Inventor of the present invention developed the stirring-processing apparatus shown in Patent Documents 1 and 2, wherein a stirring chamber is immersed in a fluid thereby applying a shear force to the said fluid. In addition, as shown in Patent Document 3, various methods to produce a toner by using this apparatus have been proposed.
This stirring-processing apparatus is provided with a stirring chamber which is disposed in a fluid to be processed and with a rotating blade which is disposed in the said stirring chamber, wherein the stirring chamber is provided with a suction opening through which the fluid is sucked from outside into inside thereof by rotation of the rotating blade and with an ejecting opening through which the fluid is ejected from inside to outside thereof by rotation of the rotating blade, the both openings being disposed side by side in the direction of the axis of the rotating blade. In this apparatus, the rotating blade rotates at a high speed inside the stirring chamber, thereby carrying out the process of applying a shear force to the fluid. Especially, a screen rotates at a high speed in the opposite direction of the rotation direction of the rotating blade thereby applying the shear force to the fluid in a space formed with the rotating blade; and therefore, the fluid can be processed by such processes as emulsification, dispersion, and mixing.
However, there were some cases that the throughput expected by a designer could not be obtained. Inventor of the present invention investigated the reason for this, and then it was found that there are some cases that the suction flow of the fluid flowing into the suction opening from outside and the ejecting flow of the fluid ejected from the ejecting opening to outside interfere with each other, as a result, disturbing the flow of the suction flow into the suction opening, so that sufficient amount of the fluid cannot be introduced into the stirring chamber. Especially, this tendency appears eminently in a highly viscous fluid; and in such a case, there was even a case that a cavitation was formed around the suction opening.

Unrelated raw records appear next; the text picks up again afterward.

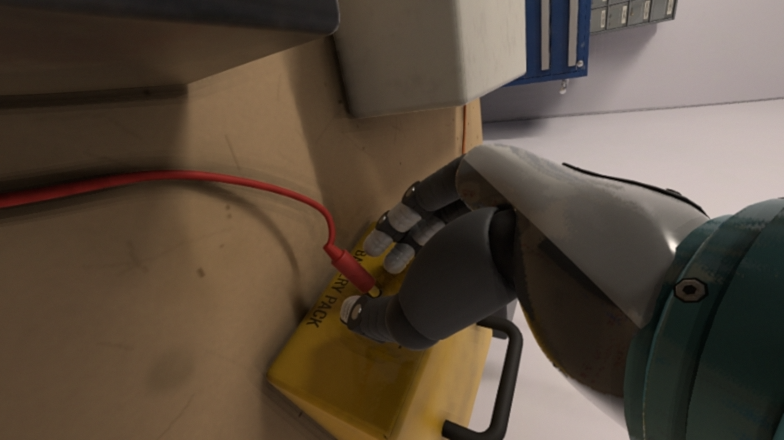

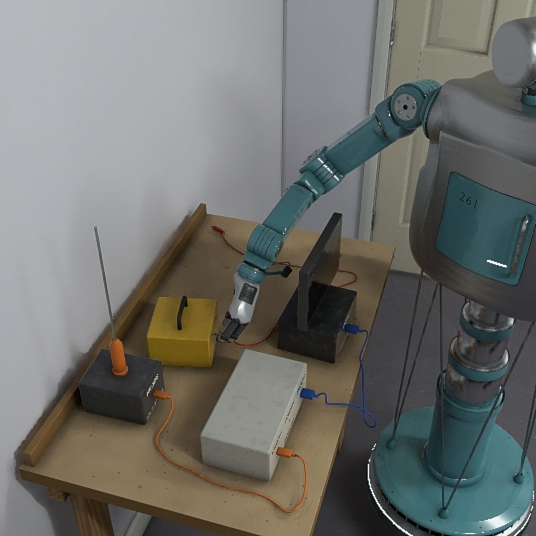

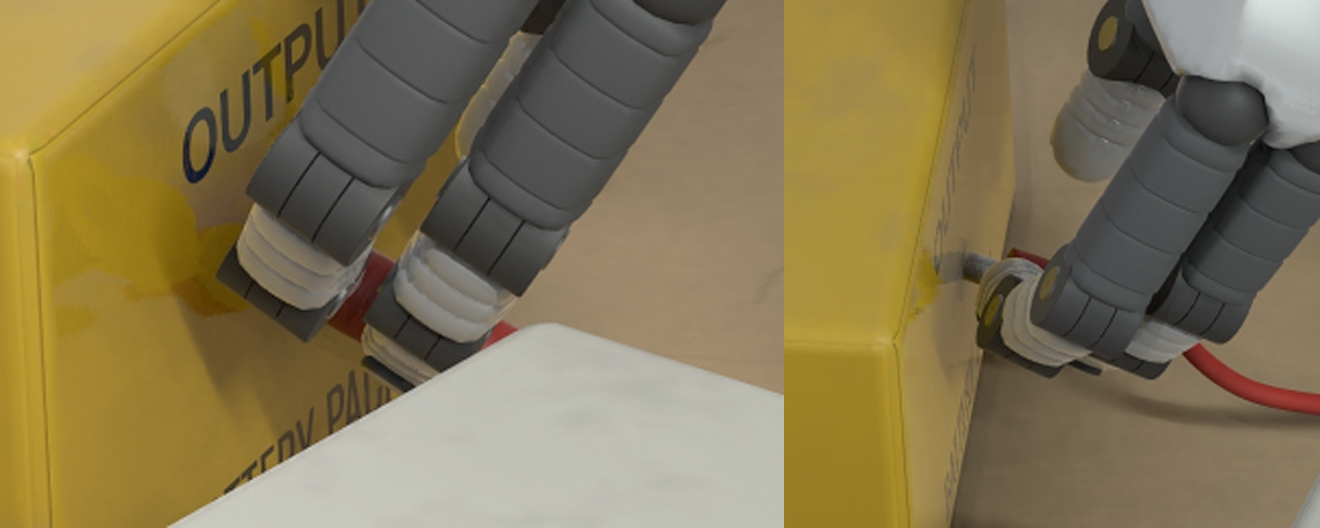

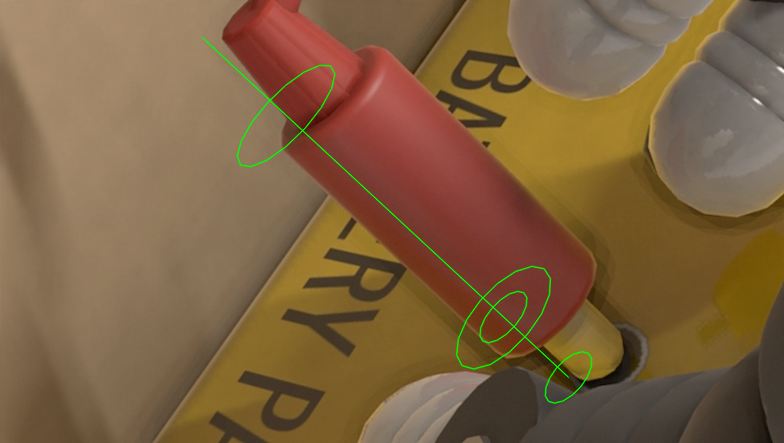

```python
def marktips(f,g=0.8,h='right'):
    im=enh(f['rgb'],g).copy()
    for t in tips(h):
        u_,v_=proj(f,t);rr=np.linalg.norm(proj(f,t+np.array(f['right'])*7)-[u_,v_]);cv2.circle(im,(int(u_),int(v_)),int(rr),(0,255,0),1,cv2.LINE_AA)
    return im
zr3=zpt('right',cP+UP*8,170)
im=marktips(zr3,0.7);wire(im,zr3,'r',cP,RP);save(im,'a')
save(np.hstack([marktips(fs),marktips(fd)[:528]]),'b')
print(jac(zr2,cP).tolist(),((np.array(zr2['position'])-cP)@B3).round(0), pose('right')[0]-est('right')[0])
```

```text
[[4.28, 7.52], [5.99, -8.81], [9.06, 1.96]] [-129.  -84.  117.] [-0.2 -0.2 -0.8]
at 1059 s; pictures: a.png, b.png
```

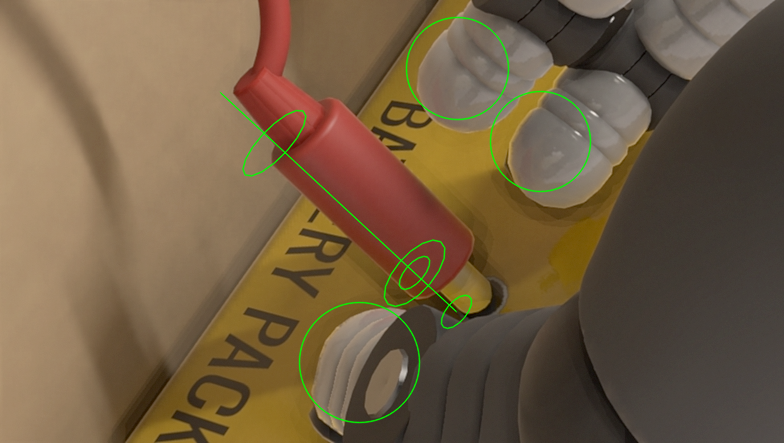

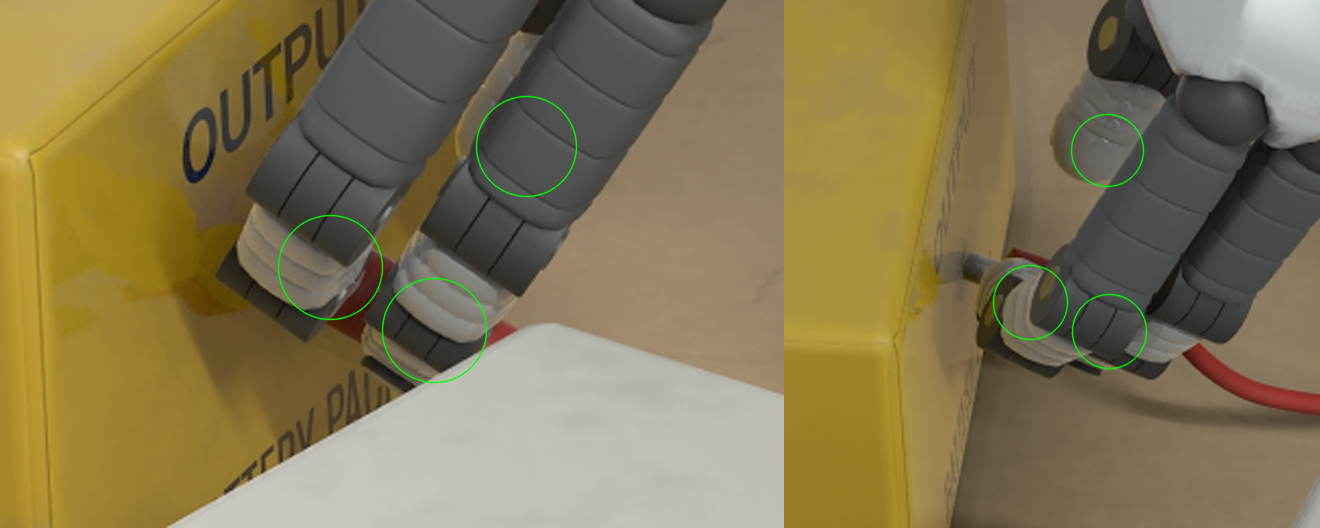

In addition, in Patent Document 3, it is proposed that the difference between the angle formed between the introduction direction of the fluid into the stirring chamber and the rotation axis of the rotating blade and the angle between the discharge direction from the stirring chamber and the rotation axis of the rotating blade is made within the range of ±25 degrees. When the both angles are changed as mentioned above, there may be a case that the suction flow and the ejecting flow interfere with each other regardless of the viscosity.
Patent Document 1: Japanese Patent Laid-Open Publication No. H04-114724
Patent Document 2: Japanese Patent Laid-Open Publication No. H04-114725
Patent Document 3: Japanese Patent Laid-Open Publication No. 2011-123236
In view of the situation as mentioned above, the problems to be solved by the present invention are to provide a stirring-processing apparatus and a processing method to realize excellent processing of a fluid regardless of the properties of the fluid.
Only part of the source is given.